Понося ликующий вид приятеля всеми известными миру ругательствами, я украдкой выскользнул из спальни и едва не снес правым ботинком обустроенный прямо у порога бивак. Блюдо с аппетитно зажаренной свиной ножкой, початая бутылка вина, отставленная от батареи еще более крепких напитков, что выстроились в ряд у стены, и пара плоских подушек — столь нехитрым образом гостеприимный хозяин решил скрасить наш совместный досуг. Устраиваться пришлось на полу, посреди узкого прохода, отделенного с одной стороны несущей стеной, с другой — барной стойкой, ограждающей кухню. Молча сели на подушки. Я скрестил ноги по-турецки, Лео предпочел упереться правым коленом в грудь, дабы сместить нагрузку с позвоночника. Пропустили по бокальчику отменного вина. Все так же бессловесно накинулись на филейную часть поросенка. Долго и упоенно вслушивались в сочный хруст корочки, руками утирали лоснящиеся жиром губы, оставляли сальные отпечатки пальцев на фужерах и думали каждый о своем. Но не о разном, судя по числу пересеченных взглядов, упавших на закрытую дверь опочивальни.
— Зачем ты ей рассказал? — обвинительно высказался я, намерено разрушая затянувшееся молчание самым взрывоопасным способом. — Мне казалось, правильнее будет поступить иначе. Например, сказать, что хочешь уехать…

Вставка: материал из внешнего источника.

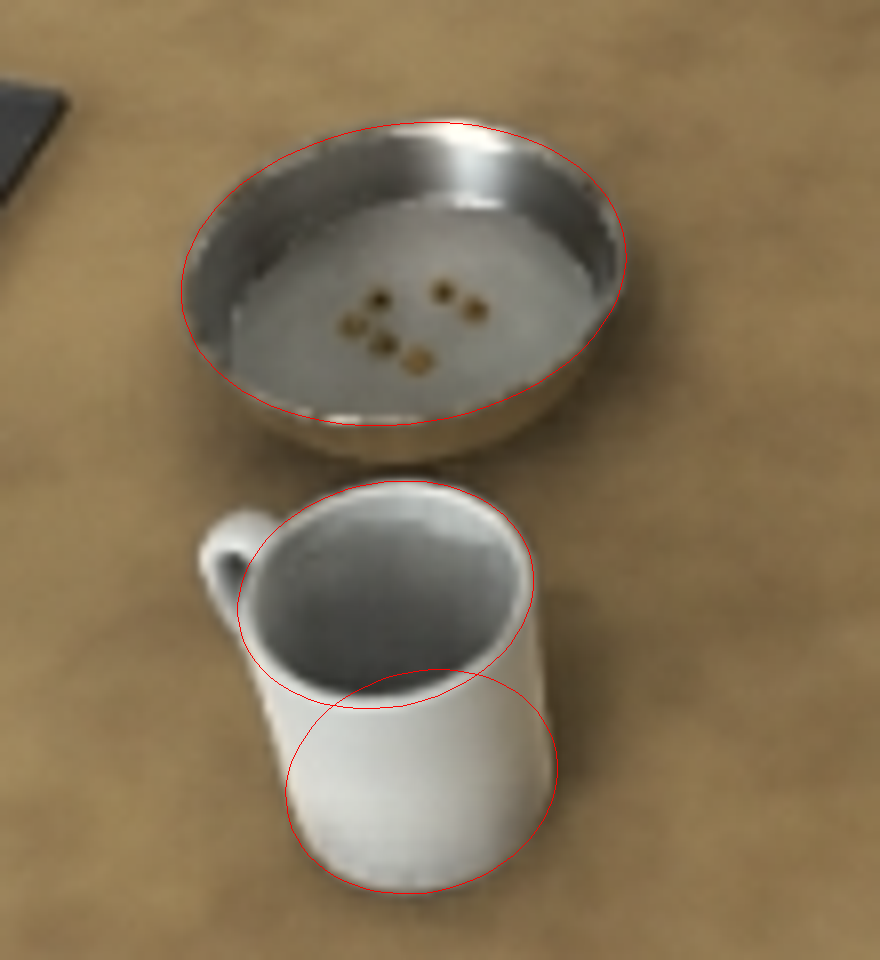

— К твоему сведению, — вампир не дал мне развить мысль до конца, — я и словом не обмолвился о том, что произошло. Просто у кое-кого любопытство хлещет отовсюду броуновским потоком! Всё-то нашей маленькой мисс интересно, всё-то вызывает у нее желание разобраться в сути!
— Ладно, прости, — спешно ввинтил я предохранитель в набравший лихие обороты надвигающейся ссоры агрегат. — Мне невыносимо видеть ее такой, вот и всё.
— Думаешь, мне выносимо? — унялся лишь на мгновение друг, после чего вспылил с утроенной силой. Подскочил на ноги, обежал стойку, повис на дверце холодильника и трясущимися от возбуждения пальцами уцепил вскрытый пакет сока, содержимое которого вмиг очутилось на дне безразмерного желудка. — Пять литров за день! — эмоционально вскрикнул он, сминая картонную упаковку в ладони. — Пять! Врубаешься? Я уже видеть ее не могу! И эта боль! Она грызет меня изнутри. Жжет все, к чему прикасается. Ее не унять. О ней не позабыть. С ней не смириться. Вердж, окажи мне услугу, будь человеком!
— Какую? — заранее осведомился я, догадываясь о значении просьбы.
— Помоги мне избавиться от мучений, — трусливо увильнул Леандр от более честной формулировки. — Ты знаешь, как это сделать. Не сегодня, конечно, нет. Завтра. На закате.
Его тон возмутил меня до глубины души. С такой напускной обыденностью и беспечностью в светском обществе дискутируют о погоде, но уж никак не о добровольном уходе из жизни.
— Ты хоть понимаешь, чего просишь? — клокочущим от гнева голосом выпалил я. — Да будет тебе известно, дорогой друг, я приехал сюда не за тем, чтобы скрасить твои последние дни! И не из сострадания! Я наизнанку вывернусь, но найду способ! Если понадобится, обращу тебя заново! Благо, под рукой теперь имеется руководство для начинающих создателей. Спасибо за брошюрки Легиону… — неосмотрительно затеял я глупую болтовню с самим собой, забывая о нахождении поблизости чуткого вампирского уха.
_______________
*Come here! — иди сюда! (испорч. англ.).
— Легиону? — с ненавистью повторил приятель мою неуместную оговорку. — За какими пряниками ты поперся к этим маньякам? Что за плюшки выпрашивал?
— Эм-м, вообще-то я хотел….в смысле, — виновато почесал я затылок и с надеждой уставился в потолок, намереваясь отыскать в его белоснежных просторах яркое знамение высших сил. Однако хищные клещи д`Авалоса уже сомкнулись вокруг меня и скоротечно вытянули на поверхность нужную информацию. О приговоре и Северине, об угрозе в случае неподчинения и мече Дамокла, нависшем над головой Астрид, о строжайшей необходимости причислить к лику нестареющих кровопийц молодую девушку и собственных моральных препонах. Взявшая исток в русле неукротимой стихии беседа плавно влилась в поток отъявленной искренности. Я поведал другу даже о выборе, об этом кромсающем душу намерении либо уйти немедля, либо остаться с мыслью о том, что спустя пятнадцать лет переступить порог семейного очага будет во стократ сложнее. А какую незаживающую рану я оставлю на сердце малышки!